Wacrm encrypts the access token and verify token using AES-256-GCM before writing them to the database — the raw token values are never stored in plaintext. The encryption key is derived from ENCRYPTION_KEY in your environment.Once saved, send a WhatsApp message to your registered number. It should appear in the Wacrm inbox within a few seconds.

Webhook security

Every inbound POST to /api/whatsapp/webhook is authenticated via the X-Hub-Signature-256 header. Meta signs the raw request body with your META_APP_SECRET using HMAC-SHA256. Wacrm verifies this signature before processing any payload — requests with a missing or invalid signature are rejected with a 401 response. This prevents spoofed webhook deliveries from injecting fake messages into your inbox.
The webhook endpoint must be reachable at a public HTTPS URL. http://localhost:3000 will not work — Meta requires HTTPS and cannot reach your local machine.For local development, use a tunnel tool such as:
  • ngrok: ngrok http 3000 gives you a temporary https://*.ngrok-free.app URL
  • Cloudflare Tunnel: cloudflare tunnel --url http://localhost:3000
For production, deploy to Hostinger, Vercel, or any host that provides automatic HTTPS — the webhook URL becomes your production domain.
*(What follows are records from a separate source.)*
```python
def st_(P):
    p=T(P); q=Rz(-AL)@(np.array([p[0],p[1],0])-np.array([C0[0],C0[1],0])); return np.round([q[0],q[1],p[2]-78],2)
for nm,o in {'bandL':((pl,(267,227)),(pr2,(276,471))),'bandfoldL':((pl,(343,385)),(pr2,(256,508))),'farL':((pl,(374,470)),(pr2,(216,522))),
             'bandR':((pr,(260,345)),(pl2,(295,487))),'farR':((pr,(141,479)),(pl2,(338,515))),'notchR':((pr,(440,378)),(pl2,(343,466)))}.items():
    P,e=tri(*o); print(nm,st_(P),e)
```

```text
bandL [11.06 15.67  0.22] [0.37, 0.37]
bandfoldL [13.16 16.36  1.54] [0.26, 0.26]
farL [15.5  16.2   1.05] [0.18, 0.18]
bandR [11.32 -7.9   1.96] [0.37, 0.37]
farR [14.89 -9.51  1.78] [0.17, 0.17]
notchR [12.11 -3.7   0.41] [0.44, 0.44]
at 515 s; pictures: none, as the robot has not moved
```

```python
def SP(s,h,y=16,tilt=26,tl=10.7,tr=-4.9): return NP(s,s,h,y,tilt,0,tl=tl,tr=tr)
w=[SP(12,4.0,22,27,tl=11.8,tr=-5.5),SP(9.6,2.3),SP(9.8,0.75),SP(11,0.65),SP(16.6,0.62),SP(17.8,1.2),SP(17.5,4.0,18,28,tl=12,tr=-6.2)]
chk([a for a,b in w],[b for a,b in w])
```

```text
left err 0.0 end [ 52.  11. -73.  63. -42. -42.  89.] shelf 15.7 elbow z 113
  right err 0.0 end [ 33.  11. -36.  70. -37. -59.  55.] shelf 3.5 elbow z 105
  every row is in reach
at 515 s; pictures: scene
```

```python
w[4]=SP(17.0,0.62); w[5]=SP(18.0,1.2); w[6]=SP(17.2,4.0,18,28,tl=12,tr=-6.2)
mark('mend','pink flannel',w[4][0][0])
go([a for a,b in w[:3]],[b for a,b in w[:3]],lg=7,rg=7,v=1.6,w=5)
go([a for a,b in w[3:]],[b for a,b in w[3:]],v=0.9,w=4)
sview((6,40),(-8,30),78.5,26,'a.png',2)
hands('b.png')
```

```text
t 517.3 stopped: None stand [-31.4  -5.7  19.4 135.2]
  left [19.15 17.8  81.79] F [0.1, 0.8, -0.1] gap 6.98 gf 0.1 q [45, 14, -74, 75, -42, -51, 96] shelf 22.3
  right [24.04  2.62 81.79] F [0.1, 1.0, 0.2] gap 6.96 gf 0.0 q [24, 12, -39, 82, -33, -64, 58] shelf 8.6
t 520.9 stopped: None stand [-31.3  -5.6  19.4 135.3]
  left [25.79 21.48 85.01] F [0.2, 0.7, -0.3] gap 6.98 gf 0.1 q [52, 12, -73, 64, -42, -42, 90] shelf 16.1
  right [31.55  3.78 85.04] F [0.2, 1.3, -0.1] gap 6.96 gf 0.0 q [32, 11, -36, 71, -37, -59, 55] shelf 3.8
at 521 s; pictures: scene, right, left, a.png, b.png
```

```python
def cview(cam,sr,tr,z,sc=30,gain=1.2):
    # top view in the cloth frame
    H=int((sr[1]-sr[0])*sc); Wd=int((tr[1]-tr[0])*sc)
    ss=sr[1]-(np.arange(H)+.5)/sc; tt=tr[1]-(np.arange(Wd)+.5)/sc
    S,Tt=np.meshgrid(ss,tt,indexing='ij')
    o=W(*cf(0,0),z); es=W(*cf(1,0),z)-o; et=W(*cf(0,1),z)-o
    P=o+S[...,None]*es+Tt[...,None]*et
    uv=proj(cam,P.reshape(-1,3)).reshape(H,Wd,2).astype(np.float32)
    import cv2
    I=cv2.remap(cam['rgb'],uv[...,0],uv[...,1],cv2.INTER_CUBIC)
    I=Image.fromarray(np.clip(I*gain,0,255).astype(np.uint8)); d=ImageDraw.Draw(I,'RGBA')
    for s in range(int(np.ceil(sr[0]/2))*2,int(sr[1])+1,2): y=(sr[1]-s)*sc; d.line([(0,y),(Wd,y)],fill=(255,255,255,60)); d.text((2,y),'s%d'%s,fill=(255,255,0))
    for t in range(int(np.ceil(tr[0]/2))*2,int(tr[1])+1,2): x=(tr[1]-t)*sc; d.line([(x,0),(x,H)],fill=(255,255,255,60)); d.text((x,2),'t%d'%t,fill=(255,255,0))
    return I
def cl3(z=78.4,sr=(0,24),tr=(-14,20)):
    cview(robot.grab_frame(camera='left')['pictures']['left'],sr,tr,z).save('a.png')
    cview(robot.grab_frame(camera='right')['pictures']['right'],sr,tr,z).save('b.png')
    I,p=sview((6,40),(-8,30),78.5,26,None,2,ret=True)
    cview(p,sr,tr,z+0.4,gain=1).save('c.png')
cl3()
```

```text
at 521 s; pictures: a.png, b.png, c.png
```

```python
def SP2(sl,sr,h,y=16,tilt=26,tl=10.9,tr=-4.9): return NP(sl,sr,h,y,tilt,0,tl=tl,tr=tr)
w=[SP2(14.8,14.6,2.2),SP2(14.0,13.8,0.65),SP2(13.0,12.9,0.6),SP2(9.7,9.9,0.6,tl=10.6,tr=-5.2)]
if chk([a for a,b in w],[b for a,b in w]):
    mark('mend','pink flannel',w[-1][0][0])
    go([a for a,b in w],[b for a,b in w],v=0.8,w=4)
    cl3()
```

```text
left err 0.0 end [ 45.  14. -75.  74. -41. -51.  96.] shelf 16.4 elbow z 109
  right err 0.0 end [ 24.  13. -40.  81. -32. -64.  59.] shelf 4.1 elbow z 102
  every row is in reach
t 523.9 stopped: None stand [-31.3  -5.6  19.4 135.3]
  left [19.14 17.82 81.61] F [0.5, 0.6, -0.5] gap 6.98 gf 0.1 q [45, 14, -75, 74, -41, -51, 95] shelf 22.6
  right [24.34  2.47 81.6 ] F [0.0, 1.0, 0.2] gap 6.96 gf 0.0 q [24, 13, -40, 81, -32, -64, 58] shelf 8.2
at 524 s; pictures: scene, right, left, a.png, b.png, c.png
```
Dry-run mode for templates

When developing locally or running in CI, you can skip the actual Meta API call when submitting message templates by setting:
WHATSAPP_TEMPLATES_DRY_RUN=true
With this flag enabled, POST /api/whatsapp/templates/submit stores the template row in the database with a synthetic dry-run-<uuid> as the meta_template_id instead of calling the Meta API. This lets you exercise the full template creation UI and test downstream flows without a real WhatsApp Business Account. Leave this unset (or set to false) in production.